Il famoso “moriremo renziani”, pressoché, un luogo comune. E’ andata come è andata. E l’autoaffondamento della corrazzata condotta dal tosco nocchiero ha prodotto un gorgo mostruoso. In cui, tra delusione e sconcerto, sono stati risucchiati non solo quelli che erano stati gli elettori di Matteo Renzi.
Ma anche chi, pur non votandolo, non guardava con ostilità al suo progetto vedendolo, comunque, come un fattore stabilizzante, nel breve, e, nel medio lungo, come l’humus in cui far germogliare altre dinamiche politiche.

Da allora quegli elettori sono anime perse.

Senza l’angoscia dei primi 90, il sentimento regnante è, oggi, la frustrazione.
Che trova sfogo nell’impotente invettiva contro le nullità oligofreniche assurte a incredibili ruoli di governo.
Nulla di più depressivo..

L’attuale corso del PD marca, se possibile, ancora di più il perimetro di quell’area.

Non che, dopo il disastro delle politiche 2018 e i patetici contorcimenti interni seguitine, ci fosse da aspettarsi granchè.
Ma l’elezione di Zingaretti, figlio purissimo della “ditta” tardoberlingueriana, ha fatto calare una vera e propria lapide marmorea su qualsiasi ipotesi di fuoriuscita del PD dal suo recinto identitario.

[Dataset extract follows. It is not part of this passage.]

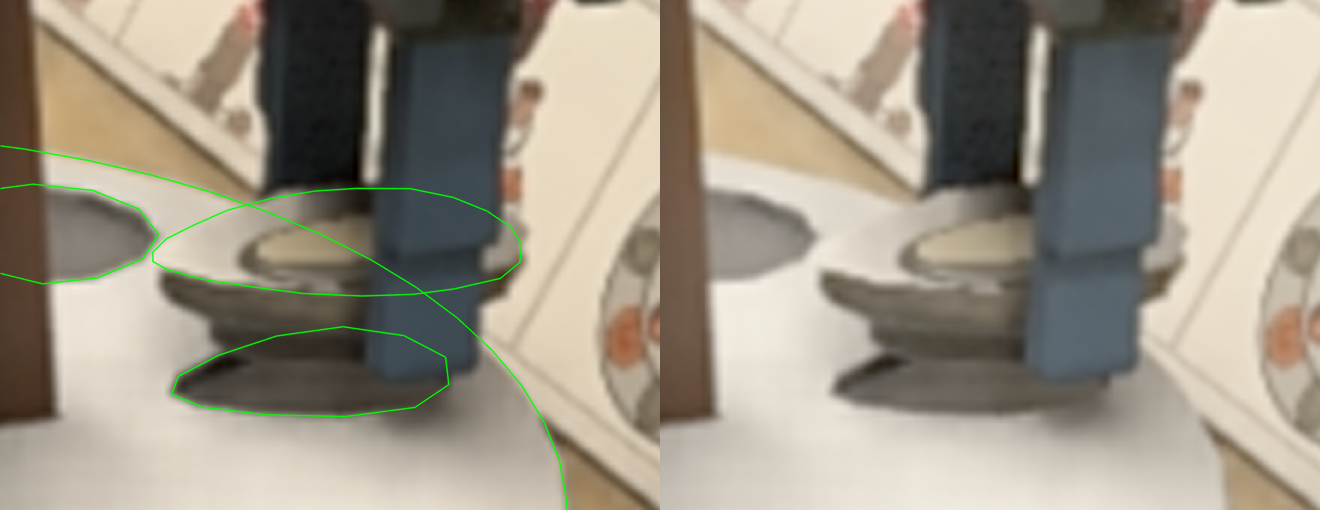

Ridiventato, peraltro, quello del vecchio pds.
La strategia del segretario, in tal senso, è chiara; recuperare quanto si è disperso a sinistra.
Il che ha una sua logica.
Ma è ovvio che preclude ogni possibile attrattività per chi non ha e non vuole aver nulla a che spartire con quella storia.
L’effimera parabola di Calenda mette, infine, la ciliegina sulla torta. Chi aveva sperato in un suo ruolo “rigeneratore” ha nuove ragioni per cullarsi nella depressione, vedendo che, cotanta ambizione, alla fine è approdata a un seggio alle europee.

Un vuoto che non si riempie.

Praterie elettorali che nessuno si cimenta ad occupare.
E, paradosso dei paradossi, in un sistema proporzionale che, invece, dovrebbe promuovere iniziative in quel campo.
Oltre vent’anni di maggioritario trascorsi con il tormentone di improbabili creazioni di forze politiche terziste.
E ora, che non si è più schiacciati nella logica “o di qua o di là”, tutto tace.
A centrodestra l’unico dibattito è se trasformarsi in una formazione dichiaratamente ascara del Salvinismo (Toti) o tirare a campare sino che i numeri (in un asticella che oscilla sopra e sotto il 10%) la manterranno determinante nelle amministrazioni locali. Di andare a prendersi gli elettori che non vogliono saperne di “bacioni”, “ruspe”, “pacchie” manco a parlarne. Eppure, percentualmente, si tratta di un numero senz’altro a doppia cifra.
Questa, all’alba di aprile e a meno di un mese dalle europee, è la vera questione politica irrisolta.